Risks Cloud Value of Zynga's Finances
First off, virtually everything for the company is dependent on Facebook (FB), though there has been improvement. In 2012, the social media site generated 87% of Zynga’s revenues, and that figure is now down to 76%. If there are any restrictions to access, it can negatively impact game playing. One ongoing example is The People’s Republic of China, where Facebook is blocked.
Gaming companies operate within a competitive landscape. Aside from the need to outperform peers such as Glu Mobile Inc. (GLUU), King.com Inc. and Softbank’s Supercell, the corporations can have other risky traits in common. Examples include a small percentage of users generating revenues, and consistent losses.
There are positives for Zynga. As of the third quarter, it has $897 million in cash, against a market cap of $2.93 billion; with a noticeable amount of goodwill, $228 million, that is to disappear someday. The company’s financial position is strong for the most part. Further, The Altman Z-Score and Beneish M-Score are both shown to be within healthy ranges.
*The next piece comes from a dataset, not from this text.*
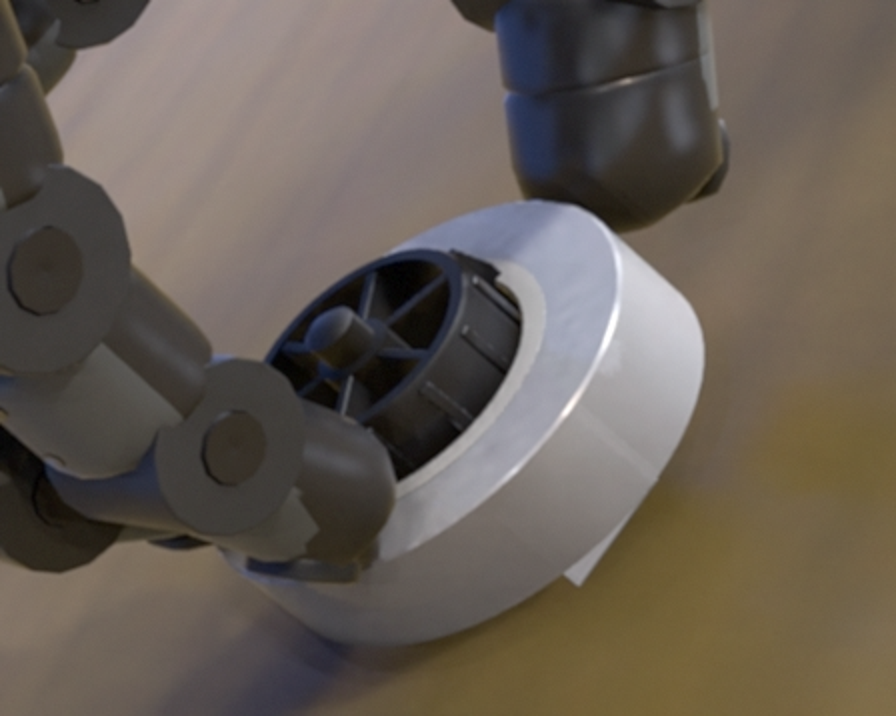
Zynga does have a $200 million share repurchase in effect since October 2012. There is no indication that it has been used; however, feelings about buybacks can vary and the authorization is probably viewed favorably by some.
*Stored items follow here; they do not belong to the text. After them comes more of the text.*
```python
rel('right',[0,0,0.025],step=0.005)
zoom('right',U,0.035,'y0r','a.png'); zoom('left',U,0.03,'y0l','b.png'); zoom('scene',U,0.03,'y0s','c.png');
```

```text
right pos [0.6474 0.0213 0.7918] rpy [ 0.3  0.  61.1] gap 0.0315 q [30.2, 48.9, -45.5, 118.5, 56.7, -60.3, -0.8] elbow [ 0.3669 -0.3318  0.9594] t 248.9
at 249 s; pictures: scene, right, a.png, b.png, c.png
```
Zynga has some peculiarities. Founder and Chairman of the Board Mark Pincus, who is also former CEO, has 60% voting power. He is the sole holder of Class C shares, which have 70 votes each, compared to one for Class A stock that is available to the rest of us. Pincus can veto essentially anything.
The only known guru investor with a position in this popular name is Mario Gabelli, whose stake comprises 15,000 shares and truly a minuscule part of his portfolio. While retail investors generally are not trying to be activists, Pincus’ grip on the company may prevent important parties from taking large stakes. Thus, any benefits resulting from blocks of shares being acquired in order to bring about added oversight on corporate governance face obstacles.
Another concern is the recent departure of co-founder Justin Waldron. This loss of talent is the latest occurrence in what has resembled a steady stream of executives moving on. It is not easy to view this positively.
The company has prospects for gambling, but there is a complicated legal framework that it must operate within. Zynga Poker may become subject to gambling-related rules in the U.S. However, Real Money Games (RMG) in the UK, not U.S., may offer upside currently.
Plenty of things can happen that may result in the stock moving higher. There is an outperform rating on the company from Wedbush. An earnings surprise cannot be ruled out. Neither can a successful and wildly popular new game in the future. A short squeeze is not likely though, as Nasdaq.com reports the days required to cover as only one.
After reviewing everything, it seems sensible to wait and review what is disclosed at the upcoming earnings presentation. Financial strength alone does not obviously outweigh the many risks, and a lack of important presence might corroborate aversion to the company’s Class C share structure. While investors might do fine buying now, there is also the possibility of lower prices after Thursday.